The world this week full again of awful news- stranded walruses and beheadings and on it goes, and goes. I understand Russell Brand when he says, “look at the faces of our politicians. These are not our leaders. Their faces are all fear.” Yes, the media and Ebola and the Seattle rain that has started to fall- it is a lot. And waking up and all that, also a lot. And I completely get it when friends are just done in. I have been so done in, so many times. Elizabeth Gilbert said earlier this week something like…grace is whatever keeps you lifting your head up from the mud. I can picture myself a few years ago, chain smoking on my front porch, literally knocking down the hours with cigarettes and calls to friends and walking the dog twice a day. Hour after hour after hour. Yet this morning I could not wait to get out of bed to have a day.
I stand amazed, in the midst of so much awful, that it has become easier (even possible) for me to see connections and beauty all the fuck over the place. Even here, writing this, and that Thrift Shop song comes on and in that just one thing I have a dozen powerful connected memories. That he played at a Sweet 16 party my eldest, most anxious son attended his first year at a new school, how it was the beginning of a new happier time in his social life. That when Elliot and I were at Value Village last week to get baggy green clothes to make a Pippin costume, he started singing “I’m gonna pop some tags” in line, making the grump in front of us smile and everyone waiting started to get jiggy with it. That my brilliant friend and yoga teacher hung Macklemore’s portrait at the front of the studio for a while, in good fun a true reminder that he is living his dharma, sober and trying hard, like so many of my dearest and funniest friends.

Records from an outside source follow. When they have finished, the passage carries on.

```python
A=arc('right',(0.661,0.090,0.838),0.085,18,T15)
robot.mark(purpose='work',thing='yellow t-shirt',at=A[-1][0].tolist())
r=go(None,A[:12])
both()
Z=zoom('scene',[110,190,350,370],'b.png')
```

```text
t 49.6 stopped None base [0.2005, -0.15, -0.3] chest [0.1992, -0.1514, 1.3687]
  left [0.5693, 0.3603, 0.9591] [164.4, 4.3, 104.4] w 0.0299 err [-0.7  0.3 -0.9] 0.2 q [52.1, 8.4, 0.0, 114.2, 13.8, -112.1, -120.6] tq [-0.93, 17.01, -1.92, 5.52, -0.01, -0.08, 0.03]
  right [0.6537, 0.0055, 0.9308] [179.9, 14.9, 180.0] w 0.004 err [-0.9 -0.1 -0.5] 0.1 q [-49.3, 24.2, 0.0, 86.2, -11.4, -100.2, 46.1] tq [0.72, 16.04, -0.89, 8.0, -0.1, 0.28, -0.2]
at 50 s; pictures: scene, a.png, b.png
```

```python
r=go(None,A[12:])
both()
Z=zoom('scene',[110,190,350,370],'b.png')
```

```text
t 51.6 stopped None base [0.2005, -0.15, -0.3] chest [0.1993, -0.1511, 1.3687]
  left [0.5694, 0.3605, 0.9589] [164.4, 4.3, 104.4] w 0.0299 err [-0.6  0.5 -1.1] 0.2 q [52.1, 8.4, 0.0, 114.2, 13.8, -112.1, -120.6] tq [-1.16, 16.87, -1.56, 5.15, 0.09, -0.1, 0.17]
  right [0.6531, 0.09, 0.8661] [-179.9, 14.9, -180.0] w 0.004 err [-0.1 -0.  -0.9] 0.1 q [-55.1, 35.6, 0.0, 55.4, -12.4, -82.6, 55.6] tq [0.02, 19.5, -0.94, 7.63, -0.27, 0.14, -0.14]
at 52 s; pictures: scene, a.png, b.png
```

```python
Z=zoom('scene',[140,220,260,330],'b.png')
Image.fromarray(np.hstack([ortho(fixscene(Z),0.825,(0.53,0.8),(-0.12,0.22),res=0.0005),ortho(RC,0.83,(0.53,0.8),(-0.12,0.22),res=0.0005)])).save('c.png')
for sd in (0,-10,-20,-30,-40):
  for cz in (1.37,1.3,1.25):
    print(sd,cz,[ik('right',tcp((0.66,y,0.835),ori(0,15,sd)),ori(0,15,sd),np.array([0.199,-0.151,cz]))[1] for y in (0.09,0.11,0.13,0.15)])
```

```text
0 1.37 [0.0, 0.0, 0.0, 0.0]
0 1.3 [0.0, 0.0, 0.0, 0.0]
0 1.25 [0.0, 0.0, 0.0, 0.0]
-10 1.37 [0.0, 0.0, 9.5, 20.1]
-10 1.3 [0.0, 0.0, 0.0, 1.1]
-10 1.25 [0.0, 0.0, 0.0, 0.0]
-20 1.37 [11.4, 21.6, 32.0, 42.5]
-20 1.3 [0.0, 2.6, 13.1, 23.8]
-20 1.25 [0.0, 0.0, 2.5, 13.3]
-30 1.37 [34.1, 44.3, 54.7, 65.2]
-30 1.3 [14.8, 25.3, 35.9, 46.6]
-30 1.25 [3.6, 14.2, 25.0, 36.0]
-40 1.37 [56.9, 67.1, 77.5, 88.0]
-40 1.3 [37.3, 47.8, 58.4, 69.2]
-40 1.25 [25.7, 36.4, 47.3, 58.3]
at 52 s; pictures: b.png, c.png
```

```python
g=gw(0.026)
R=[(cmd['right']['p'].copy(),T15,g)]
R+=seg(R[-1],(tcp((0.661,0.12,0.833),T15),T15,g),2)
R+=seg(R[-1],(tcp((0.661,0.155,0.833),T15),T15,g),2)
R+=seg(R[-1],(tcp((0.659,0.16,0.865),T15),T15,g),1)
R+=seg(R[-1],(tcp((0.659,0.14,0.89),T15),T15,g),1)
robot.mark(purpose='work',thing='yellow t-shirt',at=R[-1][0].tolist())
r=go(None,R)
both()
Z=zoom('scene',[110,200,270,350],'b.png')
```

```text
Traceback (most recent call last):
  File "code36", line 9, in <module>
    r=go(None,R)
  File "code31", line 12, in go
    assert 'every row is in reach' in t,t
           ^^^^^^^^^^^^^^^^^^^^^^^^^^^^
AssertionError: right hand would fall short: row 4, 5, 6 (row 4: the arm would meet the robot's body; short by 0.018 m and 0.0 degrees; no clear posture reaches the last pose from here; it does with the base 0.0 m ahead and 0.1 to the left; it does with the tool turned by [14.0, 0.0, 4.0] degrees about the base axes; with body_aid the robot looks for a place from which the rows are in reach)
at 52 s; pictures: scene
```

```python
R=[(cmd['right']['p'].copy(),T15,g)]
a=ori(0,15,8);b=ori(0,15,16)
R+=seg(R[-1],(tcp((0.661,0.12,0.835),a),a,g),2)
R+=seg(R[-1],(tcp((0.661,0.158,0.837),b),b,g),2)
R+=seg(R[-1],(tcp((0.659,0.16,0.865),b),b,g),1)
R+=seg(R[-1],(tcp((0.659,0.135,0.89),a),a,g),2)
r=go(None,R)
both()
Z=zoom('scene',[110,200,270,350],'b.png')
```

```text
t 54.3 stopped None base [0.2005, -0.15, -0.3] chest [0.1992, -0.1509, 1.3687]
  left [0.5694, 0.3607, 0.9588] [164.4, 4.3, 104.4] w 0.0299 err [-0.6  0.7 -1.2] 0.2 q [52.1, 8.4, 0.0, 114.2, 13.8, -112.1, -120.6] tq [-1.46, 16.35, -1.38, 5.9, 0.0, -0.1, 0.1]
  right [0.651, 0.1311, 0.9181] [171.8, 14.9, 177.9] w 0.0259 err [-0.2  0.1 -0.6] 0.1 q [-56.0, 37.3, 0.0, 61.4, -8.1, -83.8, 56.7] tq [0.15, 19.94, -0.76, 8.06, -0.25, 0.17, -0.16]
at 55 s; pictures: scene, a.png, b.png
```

That one of them who I met in treatment, a beautiful doctor from NYC has relapsed, writing scrips for herself using her sister’s name all over Manhattan, texted me last week from the Four Seasons in Bora Bora, saying “I’m using. Headed to treatment. Help.” And I was able to answer with “I love you” first. The rest matters so much less than that.
I thought I was sitting down to write about finally being brave enough to ask for what I want from my beloved. Instead it turned out to be about how brave everybody is, and how brave the world is too, how it turns up- again and again – in a thousand small ways, beauty and effort and love mattering, over and over.